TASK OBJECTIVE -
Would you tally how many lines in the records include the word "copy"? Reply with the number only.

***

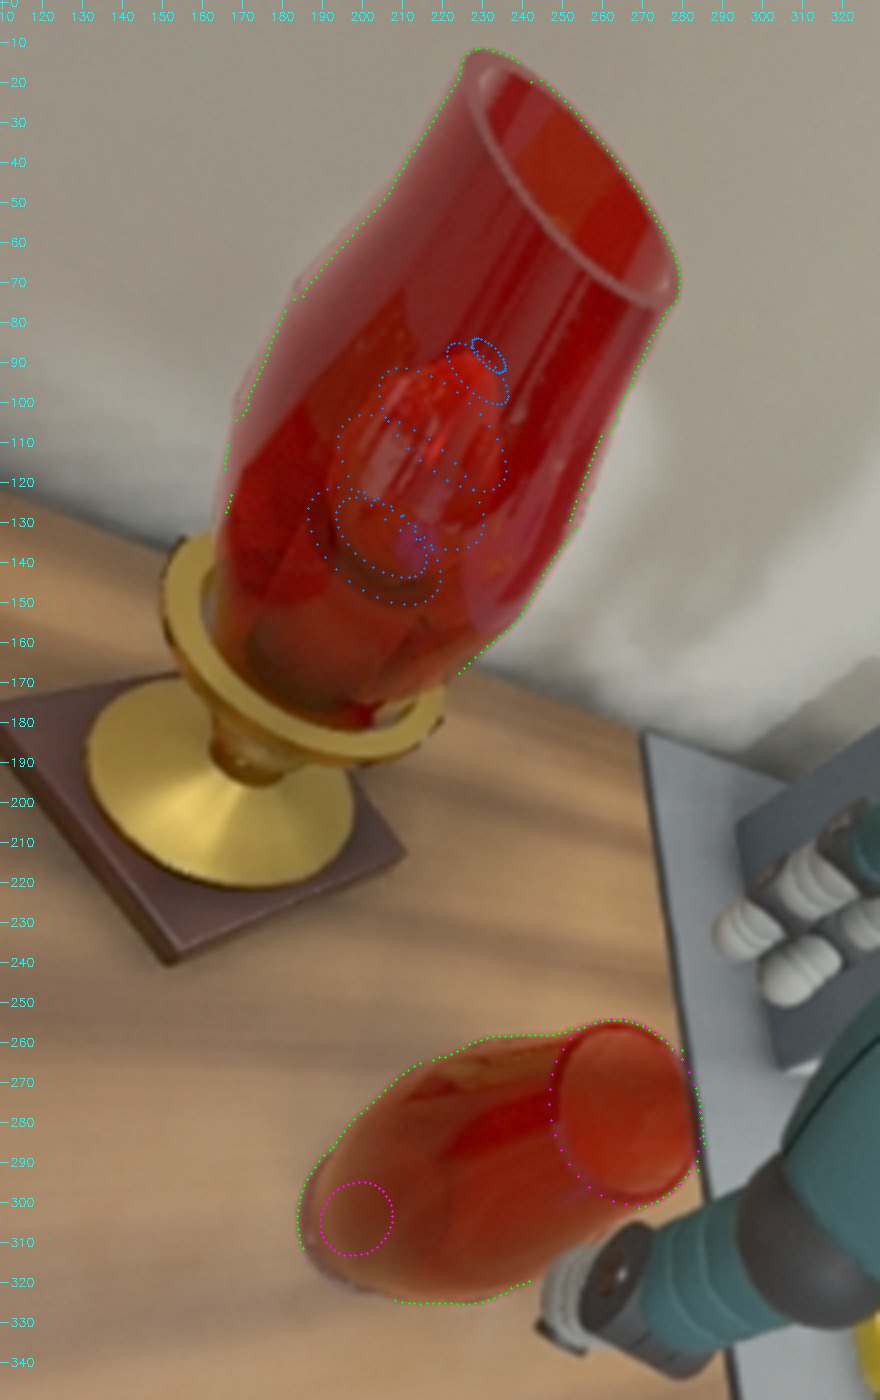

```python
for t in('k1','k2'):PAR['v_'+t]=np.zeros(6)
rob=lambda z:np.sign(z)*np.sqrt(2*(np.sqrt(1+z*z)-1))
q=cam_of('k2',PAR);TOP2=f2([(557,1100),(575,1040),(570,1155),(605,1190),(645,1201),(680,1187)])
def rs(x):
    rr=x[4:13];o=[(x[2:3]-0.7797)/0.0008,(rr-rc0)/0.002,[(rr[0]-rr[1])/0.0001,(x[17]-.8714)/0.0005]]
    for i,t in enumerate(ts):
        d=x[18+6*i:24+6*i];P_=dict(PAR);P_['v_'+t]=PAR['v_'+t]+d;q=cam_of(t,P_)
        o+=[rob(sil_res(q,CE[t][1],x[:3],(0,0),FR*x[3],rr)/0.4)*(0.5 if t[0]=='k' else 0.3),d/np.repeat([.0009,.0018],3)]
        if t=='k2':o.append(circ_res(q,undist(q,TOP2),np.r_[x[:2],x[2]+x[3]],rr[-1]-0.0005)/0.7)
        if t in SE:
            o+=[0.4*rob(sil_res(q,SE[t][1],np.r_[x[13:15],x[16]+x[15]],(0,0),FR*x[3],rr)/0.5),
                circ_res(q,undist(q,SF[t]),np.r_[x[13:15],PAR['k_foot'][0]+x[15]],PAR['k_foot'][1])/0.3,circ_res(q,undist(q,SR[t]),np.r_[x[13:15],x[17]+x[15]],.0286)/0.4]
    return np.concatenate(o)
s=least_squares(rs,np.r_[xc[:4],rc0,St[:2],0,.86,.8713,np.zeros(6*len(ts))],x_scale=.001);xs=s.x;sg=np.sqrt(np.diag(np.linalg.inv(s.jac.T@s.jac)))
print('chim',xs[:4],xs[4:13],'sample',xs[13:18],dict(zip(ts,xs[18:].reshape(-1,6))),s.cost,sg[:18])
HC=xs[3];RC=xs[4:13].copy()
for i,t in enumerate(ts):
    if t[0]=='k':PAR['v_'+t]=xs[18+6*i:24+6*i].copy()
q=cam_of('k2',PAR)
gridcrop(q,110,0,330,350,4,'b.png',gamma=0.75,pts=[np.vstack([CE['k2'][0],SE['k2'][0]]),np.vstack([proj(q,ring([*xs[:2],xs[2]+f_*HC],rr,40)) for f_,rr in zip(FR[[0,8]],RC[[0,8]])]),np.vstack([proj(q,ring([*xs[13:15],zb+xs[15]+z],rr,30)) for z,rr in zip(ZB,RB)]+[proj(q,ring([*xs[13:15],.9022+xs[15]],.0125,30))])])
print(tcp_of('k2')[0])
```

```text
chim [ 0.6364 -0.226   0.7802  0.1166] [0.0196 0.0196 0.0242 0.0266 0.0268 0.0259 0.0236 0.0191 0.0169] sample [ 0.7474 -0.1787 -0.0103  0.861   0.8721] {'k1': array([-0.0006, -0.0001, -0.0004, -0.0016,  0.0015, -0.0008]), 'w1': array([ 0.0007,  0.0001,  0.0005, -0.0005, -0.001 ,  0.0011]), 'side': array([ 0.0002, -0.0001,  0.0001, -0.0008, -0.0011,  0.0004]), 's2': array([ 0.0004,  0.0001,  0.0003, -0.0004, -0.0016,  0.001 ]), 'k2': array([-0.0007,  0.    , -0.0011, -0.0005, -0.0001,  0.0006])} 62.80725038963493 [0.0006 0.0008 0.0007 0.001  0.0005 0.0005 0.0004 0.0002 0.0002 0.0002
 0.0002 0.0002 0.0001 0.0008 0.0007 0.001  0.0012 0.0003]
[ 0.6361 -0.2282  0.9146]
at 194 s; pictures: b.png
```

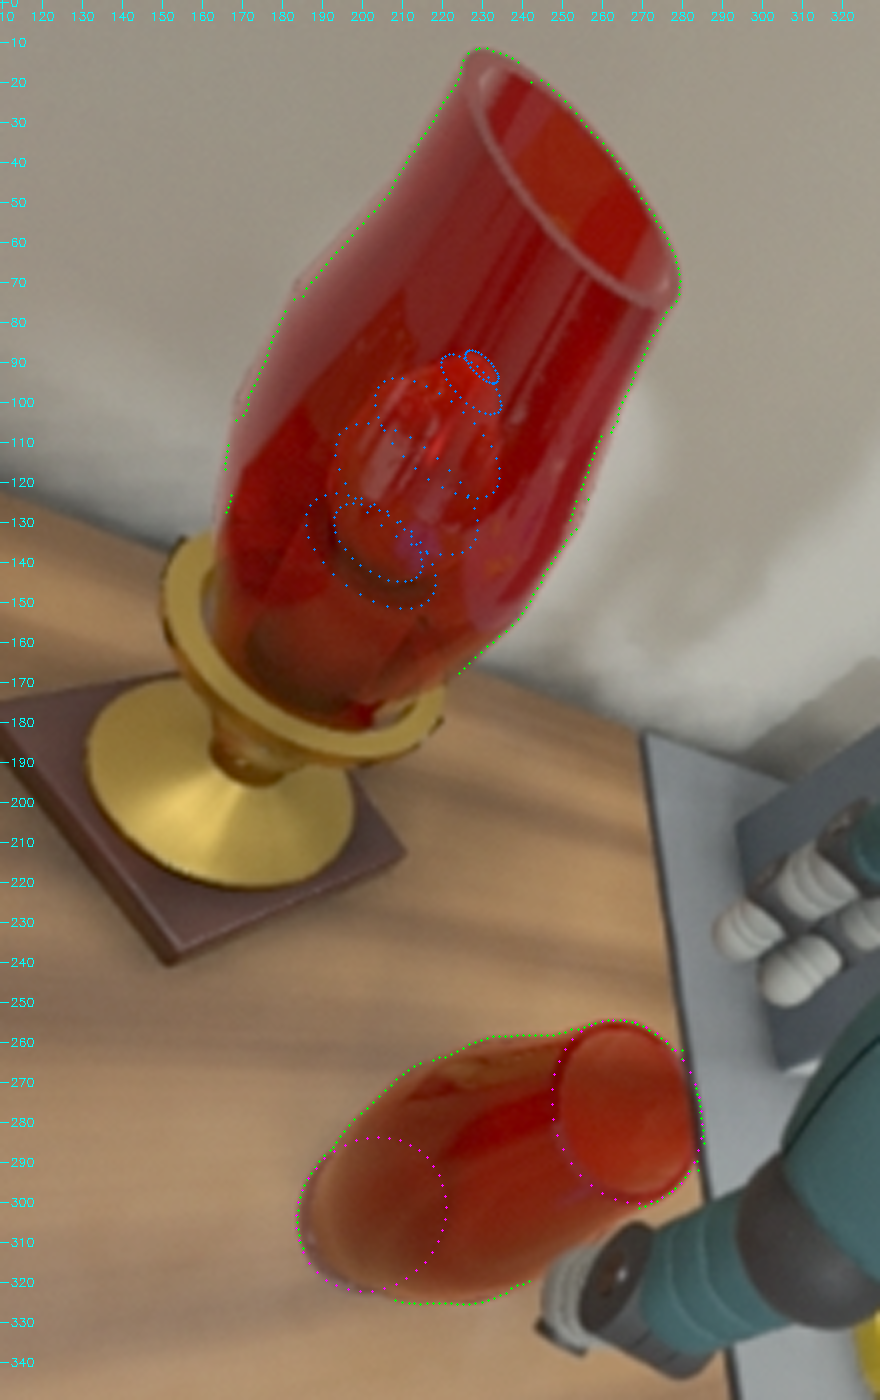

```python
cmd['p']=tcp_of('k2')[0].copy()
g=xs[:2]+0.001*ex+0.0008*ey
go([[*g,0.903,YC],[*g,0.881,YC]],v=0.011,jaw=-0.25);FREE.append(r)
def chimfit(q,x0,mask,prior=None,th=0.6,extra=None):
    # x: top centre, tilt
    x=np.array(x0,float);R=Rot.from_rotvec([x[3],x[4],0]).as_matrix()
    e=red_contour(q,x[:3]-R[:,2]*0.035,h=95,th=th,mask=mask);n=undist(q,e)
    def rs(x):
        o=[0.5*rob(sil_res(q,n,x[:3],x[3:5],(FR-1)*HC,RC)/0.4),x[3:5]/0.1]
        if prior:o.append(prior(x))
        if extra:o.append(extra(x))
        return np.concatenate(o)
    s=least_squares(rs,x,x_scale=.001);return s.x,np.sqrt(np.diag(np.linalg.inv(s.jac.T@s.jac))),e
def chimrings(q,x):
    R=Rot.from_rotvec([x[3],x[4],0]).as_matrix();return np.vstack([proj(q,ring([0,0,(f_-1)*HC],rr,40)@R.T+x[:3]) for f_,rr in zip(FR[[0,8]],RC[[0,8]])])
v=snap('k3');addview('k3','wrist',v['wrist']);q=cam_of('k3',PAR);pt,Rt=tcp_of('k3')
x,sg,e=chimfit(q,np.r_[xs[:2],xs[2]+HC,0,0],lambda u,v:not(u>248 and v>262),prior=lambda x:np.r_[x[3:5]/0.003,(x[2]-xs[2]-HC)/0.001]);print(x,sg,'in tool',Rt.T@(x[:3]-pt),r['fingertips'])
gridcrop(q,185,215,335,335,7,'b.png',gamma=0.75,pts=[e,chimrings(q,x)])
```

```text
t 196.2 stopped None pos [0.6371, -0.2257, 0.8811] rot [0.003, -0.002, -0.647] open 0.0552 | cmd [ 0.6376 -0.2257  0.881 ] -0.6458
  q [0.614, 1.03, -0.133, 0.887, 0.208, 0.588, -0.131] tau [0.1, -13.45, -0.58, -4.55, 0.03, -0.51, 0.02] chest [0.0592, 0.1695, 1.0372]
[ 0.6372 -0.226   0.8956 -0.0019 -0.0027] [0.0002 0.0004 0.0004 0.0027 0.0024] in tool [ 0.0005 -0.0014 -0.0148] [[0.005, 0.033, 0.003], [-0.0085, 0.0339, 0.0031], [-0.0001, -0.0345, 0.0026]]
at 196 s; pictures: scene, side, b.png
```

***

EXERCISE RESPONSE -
3